My first fanfiction so go easy on me im just starting. Stephenie Meyer owns the characters I just like to mess wit them.

I woke up on my bed. I wish I hadn't because of the pain I felt from the night before or whatever day it was, it didn't really matter. I didn't feel like wanting to breathe anymore and I started to scare myself. I got up but kept falling on my way to my door. I couldn't stop shaking either. Even more tumbles when I went down the stairs. I tripped on the last step and I started crying, I knew Charlie wouldn't be home to see me so vulnerable. My luck hasn't exactly been on my side this week

I heard a chair squeak and footsteps getting closer to me. I closed my eyes and let my face sag to my palms. Charlie helped me up and gave me a big hug and I rested my head on his chest.

"Hey Bells," was all he said. I couldn't blame the man. He knew I was hurt, he knew everything that happened. "I took the day off from work. If you need anything just say it. You can take off from school tomorrow if you want to."

He let go of me and waited for my next move. "I-I'll be up in my room." I turned away maybe too quick and ran upstairs trying to keep the tears back. He really is gone.

I went to sleep all day, well tried to, but wound up clutching the hole in my heart. I didn't stop crying once and I felt like I was going to die. The pain could never be as worse as this for anybody. I took a couple of sleeping pills and finally fell asleep. I woke up not long after and decided to go to school the next day because I didn't want to have another day home like the one yesterday.

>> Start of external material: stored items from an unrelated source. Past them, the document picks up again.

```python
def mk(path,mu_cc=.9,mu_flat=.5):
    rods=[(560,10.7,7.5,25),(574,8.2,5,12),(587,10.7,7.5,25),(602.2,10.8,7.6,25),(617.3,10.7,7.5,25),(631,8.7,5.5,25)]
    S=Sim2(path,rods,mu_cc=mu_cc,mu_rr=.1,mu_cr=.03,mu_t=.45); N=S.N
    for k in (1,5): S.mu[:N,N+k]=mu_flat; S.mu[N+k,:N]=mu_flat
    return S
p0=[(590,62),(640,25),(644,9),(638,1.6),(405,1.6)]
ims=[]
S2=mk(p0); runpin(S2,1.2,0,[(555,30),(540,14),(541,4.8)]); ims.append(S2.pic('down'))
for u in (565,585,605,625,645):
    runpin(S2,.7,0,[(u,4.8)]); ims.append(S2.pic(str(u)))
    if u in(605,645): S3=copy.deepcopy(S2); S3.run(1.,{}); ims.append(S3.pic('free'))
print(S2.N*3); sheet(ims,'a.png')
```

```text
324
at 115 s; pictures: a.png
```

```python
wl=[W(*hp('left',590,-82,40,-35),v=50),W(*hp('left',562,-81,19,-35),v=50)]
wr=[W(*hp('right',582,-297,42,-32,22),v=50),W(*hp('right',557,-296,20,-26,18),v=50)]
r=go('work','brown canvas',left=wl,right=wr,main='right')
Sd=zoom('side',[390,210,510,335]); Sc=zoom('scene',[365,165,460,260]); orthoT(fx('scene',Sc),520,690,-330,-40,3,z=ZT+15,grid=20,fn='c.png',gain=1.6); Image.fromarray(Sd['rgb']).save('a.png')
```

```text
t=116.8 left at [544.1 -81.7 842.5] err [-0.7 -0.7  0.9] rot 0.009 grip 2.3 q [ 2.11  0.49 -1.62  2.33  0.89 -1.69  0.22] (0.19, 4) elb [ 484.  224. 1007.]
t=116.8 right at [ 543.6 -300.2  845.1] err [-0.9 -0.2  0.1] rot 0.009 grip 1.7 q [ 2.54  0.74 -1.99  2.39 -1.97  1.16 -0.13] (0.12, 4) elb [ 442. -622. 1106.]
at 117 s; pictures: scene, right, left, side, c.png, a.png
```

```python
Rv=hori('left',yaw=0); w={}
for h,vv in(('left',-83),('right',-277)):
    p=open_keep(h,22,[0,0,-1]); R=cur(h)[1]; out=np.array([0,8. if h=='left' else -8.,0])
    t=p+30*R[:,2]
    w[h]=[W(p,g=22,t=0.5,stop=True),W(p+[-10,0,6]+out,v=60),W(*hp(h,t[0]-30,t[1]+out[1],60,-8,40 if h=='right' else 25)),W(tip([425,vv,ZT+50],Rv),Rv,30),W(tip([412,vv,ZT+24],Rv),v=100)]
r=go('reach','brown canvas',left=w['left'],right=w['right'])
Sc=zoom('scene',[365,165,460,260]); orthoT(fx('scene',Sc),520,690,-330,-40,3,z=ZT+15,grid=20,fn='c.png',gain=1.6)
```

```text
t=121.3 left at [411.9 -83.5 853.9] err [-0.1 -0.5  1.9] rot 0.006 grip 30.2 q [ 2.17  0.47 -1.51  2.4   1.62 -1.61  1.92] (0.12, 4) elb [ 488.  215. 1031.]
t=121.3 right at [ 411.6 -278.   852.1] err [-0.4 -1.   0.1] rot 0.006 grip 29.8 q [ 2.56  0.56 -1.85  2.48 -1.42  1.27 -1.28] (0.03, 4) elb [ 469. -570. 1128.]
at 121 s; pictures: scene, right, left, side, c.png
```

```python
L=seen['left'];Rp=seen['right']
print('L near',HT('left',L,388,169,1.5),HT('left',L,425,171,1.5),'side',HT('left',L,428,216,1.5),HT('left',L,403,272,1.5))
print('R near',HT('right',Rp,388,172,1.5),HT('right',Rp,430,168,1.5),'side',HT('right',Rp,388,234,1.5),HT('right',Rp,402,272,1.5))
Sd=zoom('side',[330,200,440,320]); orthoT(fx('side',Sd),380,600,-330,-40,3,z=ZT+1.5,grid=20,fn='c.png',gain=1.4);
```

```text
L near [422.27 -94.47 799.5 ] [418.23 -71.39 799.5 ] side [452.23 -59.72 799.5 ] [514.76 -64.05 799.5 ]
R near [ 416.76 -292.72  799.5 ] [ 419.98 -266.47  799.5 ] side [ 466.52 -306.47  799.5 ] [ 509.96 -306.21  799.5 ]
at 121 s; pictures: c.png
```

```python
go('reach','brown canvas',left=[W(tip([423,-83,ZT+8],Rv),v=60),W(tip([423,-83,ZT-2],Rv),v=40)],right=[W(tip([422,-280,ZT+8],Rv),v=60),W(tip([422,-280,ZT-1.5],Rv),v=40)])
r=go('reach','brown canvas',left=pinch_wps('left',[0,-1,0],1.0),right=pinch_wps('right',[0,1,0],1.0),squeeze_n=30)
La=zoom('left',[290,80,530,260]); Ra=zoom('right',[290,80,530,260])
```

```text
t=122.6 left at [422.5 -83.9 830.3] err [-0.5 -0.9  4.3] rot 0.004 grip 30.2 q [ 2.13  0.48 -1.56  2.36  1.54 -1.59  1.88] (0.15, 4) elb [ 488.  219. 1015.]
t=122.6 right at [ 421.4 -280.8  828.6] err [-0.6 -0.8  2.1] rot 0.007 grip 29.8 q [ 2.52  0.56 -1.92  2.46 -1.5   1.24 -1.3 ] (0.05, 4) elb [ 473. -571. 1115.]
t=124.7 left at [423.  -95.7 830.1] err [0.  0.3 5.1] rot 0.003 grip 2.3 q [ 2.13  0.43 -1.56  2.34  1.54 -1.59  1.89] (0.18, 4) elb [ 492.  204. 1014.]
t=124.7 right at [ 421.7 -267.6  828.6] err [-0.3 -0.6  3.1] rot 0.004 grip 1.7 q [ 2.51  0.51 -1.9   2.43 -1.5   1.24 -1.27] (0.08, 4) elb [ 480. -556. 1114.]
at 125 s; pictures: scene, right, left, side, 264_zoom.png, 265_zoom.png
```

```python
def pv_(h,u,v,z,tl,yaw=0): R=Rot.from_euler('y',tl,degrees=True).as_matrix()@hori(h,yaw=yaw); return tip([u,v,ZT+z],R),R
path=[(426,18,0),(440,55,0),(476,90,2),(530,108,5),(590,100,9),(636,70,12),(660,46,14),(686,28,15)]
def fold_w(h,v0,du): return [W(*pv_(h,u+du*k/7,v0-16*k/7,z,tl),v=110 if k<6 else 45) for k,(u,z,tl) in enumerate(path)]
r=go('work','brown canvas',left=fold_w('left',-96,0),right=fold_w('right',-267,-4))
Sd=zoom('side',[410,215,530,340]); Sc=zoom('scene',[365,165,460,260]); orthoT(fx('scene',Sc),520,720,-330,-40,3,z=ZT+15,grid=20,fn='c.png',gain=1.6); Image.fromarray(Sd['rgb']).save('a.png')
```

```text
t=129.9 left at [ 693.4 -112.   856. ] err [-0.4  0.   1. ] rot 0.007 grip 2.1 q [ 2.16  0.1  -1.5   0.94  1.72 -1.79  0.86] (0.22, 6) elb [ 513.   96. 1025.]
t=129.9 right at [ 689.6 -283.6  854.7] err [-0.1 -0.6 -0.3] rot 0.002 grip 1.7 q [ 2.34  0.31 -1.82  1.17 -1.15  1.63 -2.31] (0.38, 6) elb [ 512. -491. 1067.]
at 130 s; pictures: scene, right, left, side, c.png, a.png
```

I got concerned glances and conversations from people I haven't even seen before. I told them I was fine, but anything but that. I sat with the people I sat with the first day of school. Not trying to remember what else happened that first day. I couldn't help myself; I looked over to their table.

I told Jessica who was deep in conversation about Mike's favorite store that I had to go to the bathroom. I spent the rest of the day in their not caring who saw the tears that could've drowned them. When I got to my truck I slumped into the hood. This pain….it won't stop…will it ever…..?

Bella. I saw someone in the forest covered in fog. It couldn't tell whose voice it was. Bella. This time I recognized the voice when he stepped out of the fog: Jacob. He had his blue jeans on while being shirtless. He looked at me and got closer. I simply stared at him, amazed at our glorious he looked. He caressed my cheek and held me tight against him. Kiss me. I looked up at him. He kissed me. It felt like the hole in my chest had stopped feeling so painful and began to slightly warm against Jacobs embrace and sudden kiss. His body against mine felt warm and I never wanted to let go.

Is she okay? Huh? I started to open my eyes. Eric started shaking my shoulder back and forth. "Bella are you okay?" I sat up and realized it was the morning and I stayed overnight at Forks High School in my truck……great. "Fine," I started to get up and return back to reality as much as I didn't want to. Eric helped me out of the truck. "Did you stay here all night?" I didn't really listen to Eric as he lectured me about what comes out at night, haha like I didn't know. I was getting in my truck because I knew Charlie had probably called the police. Just when I was opening my truck door, someone tapped my back. I turned around and saw Jacob.